One of our major interest is the use of protein/enzymes crystals as auto-supported catalyst and/or sensors.
Crystals grown in gel incorporate 100% of the gel-matrix in the crystals producing a new type of composite materials we called Reinforced Crystals (RCLECs/RCLPCs »).
By choosing the gel nature, i.e. agarose (Gavira & Garcia-Ruiz, 2002), silica (Gavira et al., 2013), PEGs (Gavira et al., 2014) or short-peptides hydrogels (Conejero et al., 2015) and the gel concentration, it is possible to produce a wide range of different materials of tuned composition.

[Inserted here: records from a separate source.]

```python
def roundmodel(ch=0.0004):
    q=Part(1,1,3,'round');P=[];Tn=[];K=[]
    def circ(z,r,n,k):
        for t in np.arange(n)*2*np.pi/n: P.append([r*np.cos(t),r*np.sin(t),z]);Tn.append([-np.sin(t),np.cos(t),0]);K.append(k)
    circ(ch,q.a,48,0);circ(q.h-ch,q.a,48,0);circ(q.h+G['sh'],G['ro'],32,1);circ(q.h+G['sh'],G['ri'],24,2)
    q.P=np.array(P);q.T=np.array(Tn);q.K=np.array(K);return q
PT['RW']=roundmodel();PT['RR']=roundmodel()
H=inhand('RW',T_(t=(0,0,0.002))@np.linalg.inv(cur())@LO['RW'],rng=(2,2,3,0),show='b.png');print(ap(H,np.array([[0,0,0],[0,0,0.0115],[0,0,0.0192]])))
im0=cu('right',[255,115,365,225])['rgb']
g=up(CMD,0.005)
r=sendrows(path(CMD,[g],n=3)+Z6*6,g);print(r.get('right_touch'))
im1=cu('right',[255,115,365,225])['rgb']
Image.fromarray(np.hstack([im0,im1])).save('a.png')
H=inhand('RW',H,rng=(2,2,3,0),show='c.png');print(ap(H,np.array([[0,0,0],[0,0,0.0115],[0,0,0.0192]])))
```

Gels also provide a way to control the nucleation density and crystal shape. Moreover gels facilitate the incorporation of the crosslinker in a diffusion-reaction-system avoiding any osmotic stress.
We have developed a microfluidic system that allows the crystallization of enzymes by batch method. After crystals are stabilized (cross-linked) it is possible to carry on the enzymatic reaction within the crystal many times while preserving their activity (Conejero-Muriel et al., 2015). We have also developed a multiple-path photonic-chip for the continuous concentration measurements with minute amounts of the sample (Rodríguez-Ruiz et al., 2015).More recently both devices were merged to create the OCERs (optofluidic CLEC-based enzymatic reactor), assayed with Lipase as a proof of concept (Conejero-Muriel et al., 2016).
Lysozyme crystal grown in solutin and in gel, agarose or silica, in situ cross-linked with glutaraldehyde.
Schematic of the OCER platform and detail of lipase crystals. Image correspond to Fig. 1 of Conejero-Muriel et al., 2016.